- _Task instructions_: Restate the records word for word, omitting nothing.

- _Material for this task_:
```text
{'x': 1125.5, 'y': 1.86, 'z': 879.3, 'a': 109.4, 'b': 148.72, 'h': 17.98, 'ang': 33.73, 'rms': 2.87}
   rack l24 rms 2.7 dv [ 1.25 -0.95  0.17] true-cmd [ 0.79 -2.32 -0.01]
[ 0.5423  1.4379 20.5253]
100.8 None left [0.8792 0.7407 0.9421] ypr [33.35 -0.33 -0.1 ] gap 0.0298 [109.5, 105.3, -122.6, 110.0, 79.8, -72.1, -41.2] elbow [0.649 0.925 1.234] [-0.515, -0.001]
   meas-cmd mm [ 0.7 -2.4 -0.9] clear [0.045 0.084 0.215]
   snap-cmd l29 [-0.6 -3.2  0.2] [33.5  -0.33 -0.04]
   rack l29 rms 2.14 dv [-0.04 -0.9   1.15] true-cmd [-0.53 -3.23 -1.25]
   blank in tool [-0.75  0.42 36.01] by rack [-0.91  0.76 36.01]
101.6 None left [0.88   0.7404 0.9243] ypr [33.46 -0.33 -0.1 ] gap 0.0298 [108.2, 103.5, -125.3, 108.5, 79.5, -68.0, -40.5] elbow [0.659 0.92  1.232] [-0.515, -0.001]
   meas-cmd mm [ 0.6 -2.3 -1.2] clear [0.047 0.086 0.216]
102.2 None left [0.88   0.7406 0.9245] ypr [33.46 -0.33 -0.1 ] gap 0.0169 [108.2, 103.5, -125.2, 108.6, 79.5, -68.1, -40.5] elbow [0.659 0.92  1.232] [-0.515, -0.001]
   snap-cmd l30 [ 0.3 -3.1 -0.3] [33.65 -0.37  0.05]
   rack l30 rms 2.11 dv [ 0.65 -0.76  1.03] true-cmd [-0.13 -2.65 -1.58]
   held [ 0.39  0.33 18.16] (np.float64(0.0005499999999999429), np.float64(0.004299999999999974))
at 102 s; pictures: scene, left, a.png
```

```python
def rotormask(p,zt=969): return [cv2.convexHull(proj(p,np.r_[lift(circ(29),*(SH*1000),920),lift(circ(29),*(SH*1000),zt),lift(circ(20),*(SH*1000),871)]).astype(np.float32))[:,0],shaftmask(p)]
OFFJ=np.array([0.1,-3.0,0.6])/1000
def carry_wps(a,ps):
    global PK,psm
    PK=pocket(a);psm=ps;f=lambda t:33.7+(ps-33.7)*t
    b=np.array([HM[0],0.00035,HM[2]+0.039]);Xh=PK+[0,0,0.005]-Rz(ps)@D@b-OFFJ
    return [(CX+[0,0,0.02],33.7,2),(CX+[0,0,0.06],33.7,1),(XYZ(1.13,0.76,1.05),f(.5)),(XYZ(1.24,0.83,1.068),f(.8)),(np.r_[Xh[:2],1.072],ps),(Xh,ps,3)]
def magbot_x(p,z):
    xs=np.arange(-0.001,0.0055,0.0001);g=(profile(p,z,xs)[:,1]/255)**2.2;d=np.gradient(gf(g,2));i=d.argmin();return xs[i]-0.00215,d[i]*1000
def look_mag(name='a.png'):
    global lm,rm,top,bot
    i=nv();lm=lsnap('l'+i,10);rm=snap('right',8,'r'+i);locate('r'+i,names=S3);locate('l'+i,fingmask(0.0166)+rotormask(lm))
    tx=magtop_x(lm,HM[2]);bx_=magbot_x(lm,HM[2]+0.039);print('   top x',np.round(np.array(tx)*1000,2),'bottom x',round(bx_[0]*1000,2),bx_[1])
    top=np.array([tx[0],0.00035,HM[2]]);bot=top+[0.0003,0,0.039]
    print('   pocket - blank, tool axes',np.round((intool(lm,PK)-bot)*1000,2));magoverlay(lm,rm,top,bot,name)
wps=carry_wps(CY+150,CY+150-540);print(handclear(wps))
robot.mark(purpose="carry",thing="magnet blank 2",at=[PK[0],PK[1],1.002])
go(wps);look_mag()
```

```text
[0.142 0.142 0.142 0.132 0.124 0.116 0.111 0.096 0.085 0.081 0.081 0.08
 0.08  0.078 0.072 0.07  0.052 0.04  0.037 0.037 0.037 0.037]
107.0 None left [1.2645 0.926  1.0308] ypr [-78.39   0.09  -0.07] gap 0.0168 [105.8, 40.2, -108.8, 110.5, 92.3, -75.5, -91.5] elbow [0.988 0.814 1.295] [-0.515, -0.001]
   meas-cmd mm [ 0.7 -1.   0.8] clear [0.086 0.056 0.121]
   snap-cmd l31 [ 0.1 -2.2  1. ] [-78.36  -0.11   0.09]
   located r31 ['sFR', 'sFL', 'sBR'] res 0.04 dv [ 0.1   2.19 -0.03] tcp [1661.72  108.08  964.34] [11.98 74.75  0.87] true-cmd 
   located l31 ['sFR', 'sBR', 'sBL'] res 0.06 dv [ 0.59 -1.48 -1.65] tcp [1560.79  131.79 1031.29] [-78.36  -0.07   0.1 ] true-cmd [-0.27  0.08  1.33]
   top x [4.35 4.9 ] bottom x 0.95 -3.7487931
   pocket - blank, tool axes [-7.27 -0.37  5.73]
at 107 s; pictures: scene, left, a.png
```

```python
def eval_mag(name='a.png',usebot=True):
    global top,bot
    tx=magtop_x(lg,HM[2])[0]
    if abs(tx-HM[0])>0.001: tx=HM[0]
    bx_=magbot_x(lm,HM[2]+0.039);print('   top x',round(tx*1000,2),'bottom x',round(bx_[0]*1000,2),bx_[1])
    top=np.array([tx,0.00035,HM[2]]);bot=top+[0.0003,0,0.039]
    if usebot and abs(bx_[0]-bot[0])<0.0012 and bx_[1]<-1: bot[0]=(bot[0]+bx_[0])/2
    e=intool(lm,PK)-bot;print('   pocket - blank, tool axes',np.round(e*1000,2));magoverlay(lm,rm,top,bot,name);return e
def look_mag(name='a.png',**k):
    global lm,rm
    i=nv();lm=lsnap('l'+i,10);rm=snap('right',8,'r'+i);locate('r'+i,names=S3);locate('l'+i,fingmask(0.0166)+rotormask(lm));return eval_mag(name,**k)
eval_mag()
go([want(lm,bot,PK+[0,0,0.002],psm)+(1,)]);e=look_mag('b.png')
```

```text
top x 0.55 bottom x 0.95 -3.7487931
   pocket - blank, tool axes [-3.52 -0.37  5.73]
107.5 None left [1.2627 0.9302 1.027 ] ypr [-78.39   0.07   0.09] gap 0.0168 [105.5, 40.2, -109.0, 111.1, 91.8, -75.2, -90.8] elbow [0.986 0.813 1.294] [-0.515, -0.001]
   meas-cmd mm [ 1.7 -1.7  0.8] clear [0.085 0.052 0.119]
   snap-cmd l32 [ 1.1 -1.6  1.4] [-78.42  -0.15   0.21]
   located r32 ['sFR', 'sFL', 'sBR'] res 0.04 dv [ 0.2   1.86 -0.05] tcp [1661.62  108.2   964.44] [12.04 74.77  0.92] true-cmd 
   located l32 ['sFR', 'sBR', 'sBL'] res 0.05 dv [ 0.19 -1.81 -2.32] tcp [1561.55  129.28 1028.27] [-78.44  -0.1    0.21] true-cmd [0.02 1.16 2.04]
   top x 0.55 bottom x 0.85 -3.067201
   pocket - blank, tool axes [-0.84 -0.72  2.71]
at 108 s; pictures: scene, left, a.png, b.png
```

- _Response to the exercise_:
```text
{'x': 1125.5, 'y': 1.86, 'z': 879.3, 'a': 109.4, 'b': 148.72, 'h': 17.98, 'ang': 33.73, 'rms': 2.87}
   rack l24 rms 2.7 dv [ 1.25 -0.95  0.17] true-cmd [ 0.79 -2.32 -0.01]
[ 0.5423  1.4379 20.5253]
100.8 None left [0.8792 0.7407 0.9421] ypr [33.35 -0.33 -0.1 ] gap 0.0298 [109.5, 105.3, -122.6, 110.0, 79.8, -72.1, -41.2] elbow [0.649 0.925 1.234] [-0.515, -0.001]
   meas-cmd mm [ 0.7 -2.4 -0.9] clear [0.045 0.084 0.215]
   snap-cmd l29 [-0.6 -3.2  0.2] [33.5  -0.33 -0.04]
   rack l29 rms 2.14 dv [-0.04 -0.9   1.15] true-cmd [-0.53 -3.23 -1.25]
   blank in tool [-0.75  0.42 36.01] by rack [-0.91  0.76 36.01]
101.6 None left [0.88   0.7404 0.9243] ypr [33.46 -0.33 -0.1 ] gap 0.0298 [108.2, 103.5, -125.3, 108.5, 79.5, -68.0, -40.5] elbow [0.659 0.92  1.232] [-0.515, -0.001]
   meas-cmd mm [ 0.6 -2.3 -1.2] clear [0.047 0.086 0.216]
102.2 None left [0.88   0.7406 0.9245] ypr [33.46 -0.33 -0.1 ] gap 0.0169 [108.2, 103.5, -125.2, 108.6, 79.5, -68.1, -40.5] elbow [0.659 0.92  1.232] [-0.515, -0.001]
   snap-cmd l30 [ 0.3 -3.1 -0.3] [33.65 -0.37  0.05]
   rack l30 rms 2.11 dv [ 0.65 -0.76  1.03] true-cmd [-0.13 -2.65 -1.58]
   held [ 0.39  0.33 18.16] (np.float64(0.0005499999999999429), np.float64(0.004299999999999974))
at 102 s; pictures: scene, left, a.png
```

```python
def rotormask(p,zt=969): return [cv2.convexHull(proj(p,np.r_[lift(circ(29),*(SH*1000),920),lift(circ(29),*(SH*1000),zt),lift(circ(20),*(SH*1000),871)]).astype(np.float32))[:,0],shaftmask(p)]
OFFJ=np.array([0.1,-3.0,0.6])/1000
def carry_wps(a,ps):
    global PK,psm
    PK=pocket(a);psm=ps;f=lambda t:33.7+(ps-33.7)*t
    b=np.array([HM[0],0.00035,HM[2]+0.039]);Xh=PK+[0,0,0.005]-Rz(ps)@D@b-OFFJ
    return [(CX+[0,0,0.02],33.7,2),(CX+[0,0,0.06],33.7,1),(XYZ(1.13,0.76,1.05),f(.5)),(XYZ(1.24,0.83,1.068),f(.8)),(np.r_[Xh[:2],1.072],ps),(Xh,ps,3)]
def magbot_x(p,z):
    xs=np.arange(-0.001,0.0055,0.0001);g=(profile(p,z,xs)[:,1]/255)**2.2;d=np.gradient(gf(g,2));i=d.argmin();return xs[i]-0.00215,d[i]*1000
def look_mag(name='a.png'):
    global lm,rm,top,bot
    i=nv();lm=lsnap('l'+i,10);rm=snap('right',8,'r'+i);locate('r'+i,names=S3);locate('l'+i,fingmask(0.0166)+rotormask(lm))
    tx=magtop_x(lm,HM[2]);bx_=magbot_x(lm,HM[2]+0.039);print('   top x',np.round(np.array(tx)*1000,2),'bottom x',round(bx_[0]*1000,2),bx_[1])
    top=np.array([tx[0],0.00035,HM[2]]);bot=top+[0.0003,0,0.039]
    print('   pocket - blank, tool axes',np.round((intool(lm,PK)-bot)*1000,2));magoverlay(lm,rm,top,bot,name)
wps=carry_wps(CY+150,CY+150-540);print(handclear(wps))
robot.mark(purpose="carry",thing="magnet blank 2",at=[PK[0],PK[1],1.002])
go(wps);look_mag()
```

```text
[0.142 0.142 0.142 0.132 0.124 0.116 0.111 0.096 0.085 0.081 0.081 0.08
 0.08  0.078 0.072 0.07  0.052 0.04  0.037 0.037 0.037 0.037]
107.0 None left [1.2645 0.926  1.0308] ypr [-78.39   0.09  -0.07] gap 0.0168 [105.8, 40.2, -108.8, 110.5, 92.3, -75.5, -91.5] elbow [0.988 0.814 1.295] [-0.515, -0.001]
   meas-cmd mm [ 0.7 -1.   0.8] clear [0.086 0.056 0.121]
   snap-cmd l31 [ 0.1 -2.2  1. ] [-78.36  -0.11   0.09]
   located r31 ['sFR', 'sFL', 'sBR'] res 0.04 dv [ 0.1   2.19 -0.03] tcp [1661.72  108.08  964.34] [11.98 74.75  0.87] true-cmd 
   located l31 ['sFR', 'sBR', 'sBL'] res 0.06 dv [ 0.59 -1.48 -1.65] tcp [1560.79  131.79 1031.29] [-78.36  -0.07   0.1 ] true-cmd [-0.27  0.08  1.33]
   top x [4.35 4.9 ] bottom x 0.95 -3.7487931
   pocket - blank, tool axes [-7.27 -0.37  5.73]
at 107 s; pictures: scene, left, a.png
```

```python
def eval_mag(name='a.png',usebot=True):
    global top,bot
    tx=magtop_x(lg,HM[2])[0]
    if abs(tx-HM[0])>0.001: tx=HM[0]
    bx_=magbot_x(lm,HM[2]+0.039);print('   top x',round(tx*1000,2),'bottom x',round(bx_[0]*1000,2),bx_[1])
    top=np.array([tx,0.00035,HM[2]]);bot=top+[0.0003,0,0.039]
    if usebot and abs(bx_[0]-bot[0])<0.0012 and bx_[1]<-1: bot[0]=(bot[0]+bx_[0])/2
    e=intool(lm,PK)-bot;print('   pocket - blank, tool axes',np.round(e*1000,2));magoverlay(lm,rm,top,bot,name);return e
def look_mag(name='a.png',**k):
    global lm,rm
    i=nv();lm=lsnap('l'+i,10);rm=snap('right',8,'r'+i);locate('r'+i,names=S3);locate('l'+i,fingmask(0.0166)+rotormask(lm));return eval_mag(name,**k)
eval_mag()
go([want(lm,bot,PK+[0,0,0.002],psm)+(1,)]);e=look_mag('b.png')
```

```text
top x 0.55 bottom x 0.95 -3.7487931
   pocket - blank, tool axes [-3.52 -0.37  5.73]
107.5 None left [1.2627 0.9302 1.027 ] ypr [-78.39   0.07   0.09] gap 0.0168 [105.5, 40.2, -109.0, 111.1, 91.8, -75.2, -90.8] elbow [0.986 0.813 1.294] [-0.515, -0.001]
   meas-cmd mm [ 1.7 -1.7  0.8] clear [0.085 0.052 0.119]
   snap-cmd l32 [ 1.1 -1.6  1.4] [-78.42  -0.15   0.21]
   located r32 ['sFR', 'sFL', 'sBR'] res 0.04 dv [ 0.2   1.86 -0.05] tcp [1661.62  108.2   964.44] [12.04 74.77  0.92] true-cmd 
   located l32 ['sFR', 'sBR', 'sBL'] res 0.05 dv [ 0.19 -1.81 -2.32] tcp [1561.55  129.28 1028.27] [-78.44  -0.1    0.21] true-cmd [0.02 1.16 2.04]
   top x 0.55 bottom x 0.85 -3.067201
   pocket - blank, tool axes [-0.84 -0.72  2.71]
at 108 s; pictures: scene, left, a.png, b.png
```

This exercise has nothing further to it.